Former spouse on departure was not going to divorce. I can also have more fuck with me - I'm here, I have money, lovers are near - class. But the most nightmare began when she found out about Katya. I began to write to everyone in a personal note what kind of a “mend” I was, I left my family for the sake of “prostitute Katya” - in general I didn’t take it with you, you know, and left it out of the blue. ”And they all started writing to me - Mariana Avtandilova, for example, wrote that I am a “scoundrel and scum” - how could I leave a woman with 4 children !!! The fact that 3 of them from her first marriage and almost adults didn’t bother her. That I love my son and do not refuse him - also Not embarrassed. The fact that the former - “ordinary ladies" "also did not explain to the woman. He sent Avtandilovu nahy. But the nightmare was aggravated by the fact that the former has set up his son - he is He made it clear to the phone that he didn’t want to see me, I don’t need to come and in general, he is no longer a son. Well, ok, I thought, to set up a 7-year-old child - any fool can. He came. In personal contact, he made it clear that this is his Okay, I say, son, do not pay attention, everything will be fine.

But having learned about this conversation, the former again "conjured" and the son wrote in a personal "LEAVE MY MY LIFE" (Katya is a witness). Then she requested permission to change her last name. And voila - a son who lived after a divorce with me, who in any situation chose his father, suddenly took the side of his mother (naturally, he did not know anything about her lovers and lifestyle - I’m not the last to devote him to it).

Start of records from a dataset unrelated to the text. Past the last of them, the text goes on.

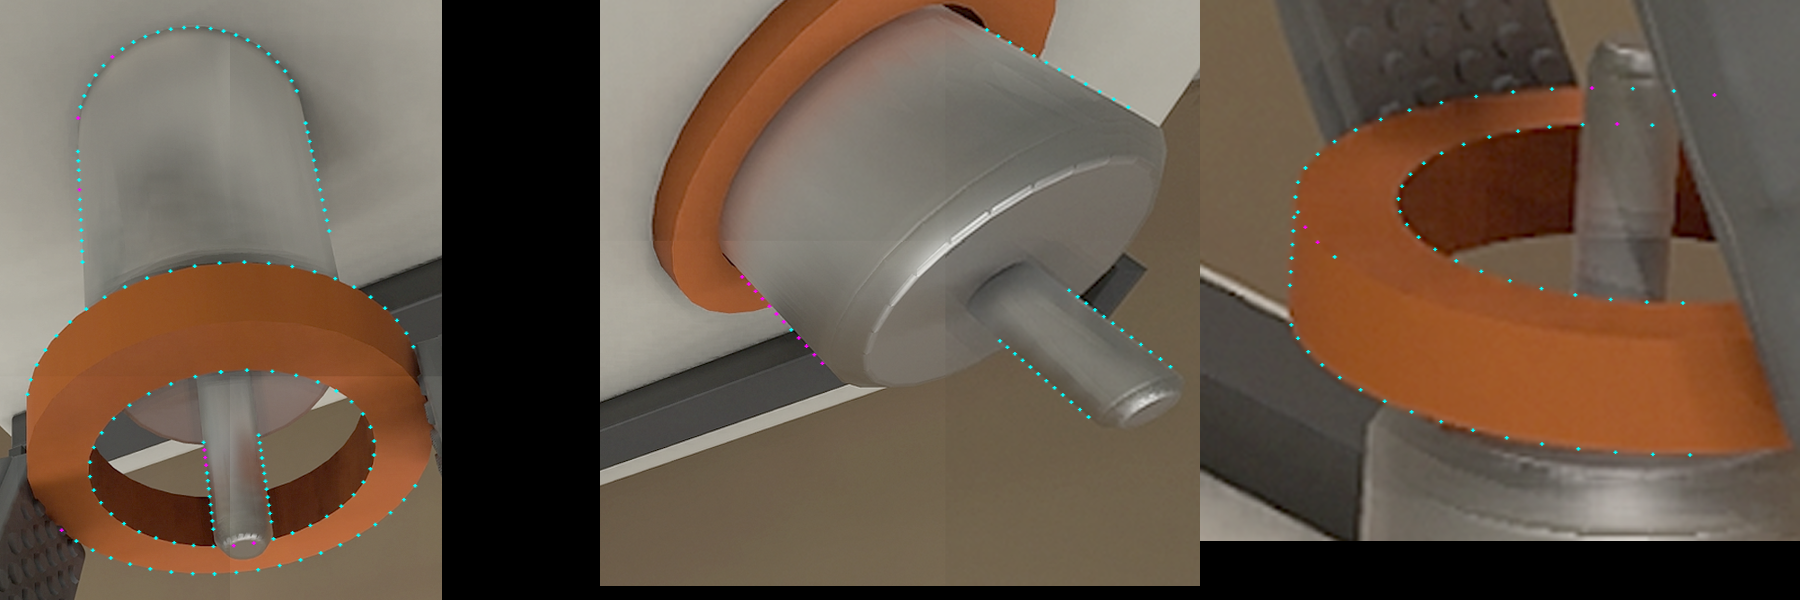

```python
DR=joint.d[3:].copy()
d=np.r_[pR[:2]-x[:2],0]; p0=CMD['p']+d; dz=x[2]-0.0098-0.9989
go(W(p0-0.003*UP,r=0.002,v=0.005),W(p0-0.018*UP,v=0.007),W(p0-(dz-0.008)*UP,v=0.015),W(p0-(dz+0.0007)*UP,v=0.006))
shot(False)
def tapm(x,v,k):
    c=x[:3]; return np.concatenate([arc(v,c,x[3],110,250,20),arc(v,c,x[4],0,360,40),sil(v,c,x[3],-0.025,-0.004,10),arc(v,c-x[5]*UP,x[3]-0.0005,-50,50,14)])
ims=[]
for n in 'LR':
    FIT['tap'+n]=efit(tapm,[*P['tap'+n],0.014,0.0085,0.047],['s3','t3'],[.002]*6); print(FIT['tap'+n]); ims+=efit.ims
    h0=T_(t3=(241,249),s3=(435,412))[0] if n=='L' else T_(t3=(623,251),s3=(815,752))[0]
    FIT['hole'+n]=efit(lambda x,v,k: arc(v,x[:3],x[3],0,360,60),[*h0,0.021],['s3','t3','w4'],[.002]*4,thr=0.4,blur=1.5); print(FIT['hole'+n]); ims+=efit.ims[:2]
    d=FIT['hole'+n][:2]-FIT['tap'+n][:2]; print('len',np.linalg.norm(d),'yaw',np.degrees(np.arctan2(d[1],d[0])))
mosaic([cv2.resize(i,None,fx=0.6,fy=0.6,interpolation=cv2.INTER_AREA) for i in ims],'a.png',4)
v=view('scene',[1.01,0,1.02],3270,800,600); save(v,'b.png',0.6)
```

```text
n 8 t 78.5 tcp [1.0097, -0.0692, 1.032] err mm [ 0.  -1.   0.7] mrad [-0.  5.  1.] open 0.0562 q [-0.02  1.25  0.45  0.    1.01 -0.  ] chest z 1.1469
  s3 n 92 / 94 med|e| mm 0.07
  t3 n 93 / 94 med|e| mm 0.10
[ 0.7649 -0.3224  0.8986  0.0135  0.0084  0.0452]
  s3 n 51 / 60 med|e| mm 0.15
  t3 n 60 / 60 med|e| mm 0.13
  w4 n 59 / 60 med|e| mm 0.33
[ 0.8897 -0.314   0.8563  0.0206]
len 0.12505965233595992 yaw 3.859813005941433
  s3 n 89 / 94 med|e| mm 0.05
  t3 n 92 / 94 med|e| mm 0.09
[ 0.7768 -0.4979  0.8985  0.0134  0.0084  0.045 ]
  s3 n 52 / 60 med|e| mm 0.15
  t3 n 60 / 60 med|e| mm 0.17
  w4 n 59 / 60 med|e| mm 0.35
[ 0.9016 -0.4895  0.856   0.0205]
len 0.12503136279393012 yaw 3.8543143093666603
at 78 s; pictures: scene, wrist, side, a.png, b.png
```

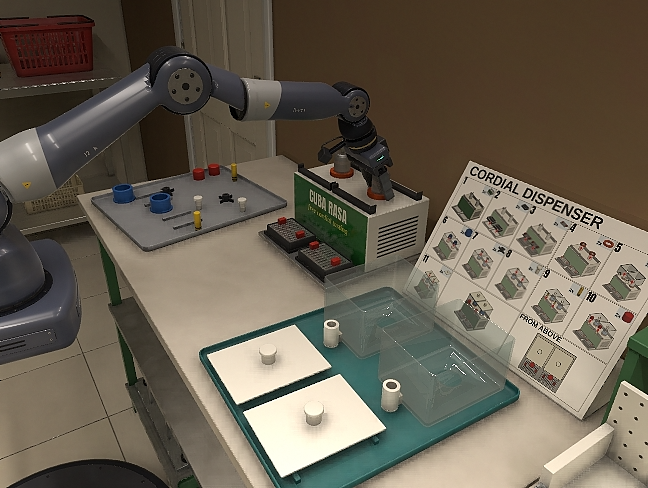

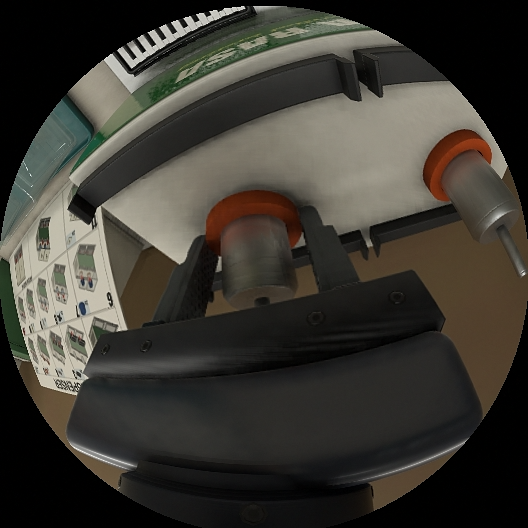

Today, 3 years have passed since I have never communicated with my son - lawyers say in one voice that it is almost useless to oblige the mother to provide communication to the court - if she ignores the decision, she will not get anything, and her son will be even more injured .

Now, mothers, imagine that your child declares to you that you are no longer my mother. Puts the phone down. Do not break into the apartment. Do not kill the same former spouse. That's how I live, I have not heard my son for 3 years and I don’t see it. Only from mutual friends find out how he and that.

And despite the fact that for 3 years I heard nothing about the spirit, I regularly paid. BUT ONLY 3 MONTHS BACK decided to ENOUGH. Now I will pay a minimum of 8 thousand for Moscow. At least, until the situation changes for the better and normal communication begins. The spouse has 3 apartments, one of which she rents, she does not live in poverty. I see no other way to solve my problem. And until I get the opportunity to communicate with my son on an equal footing, without the participation of the mother, it will be so.

Well, the "country of advice"? Come on, tell me what a bastard I am.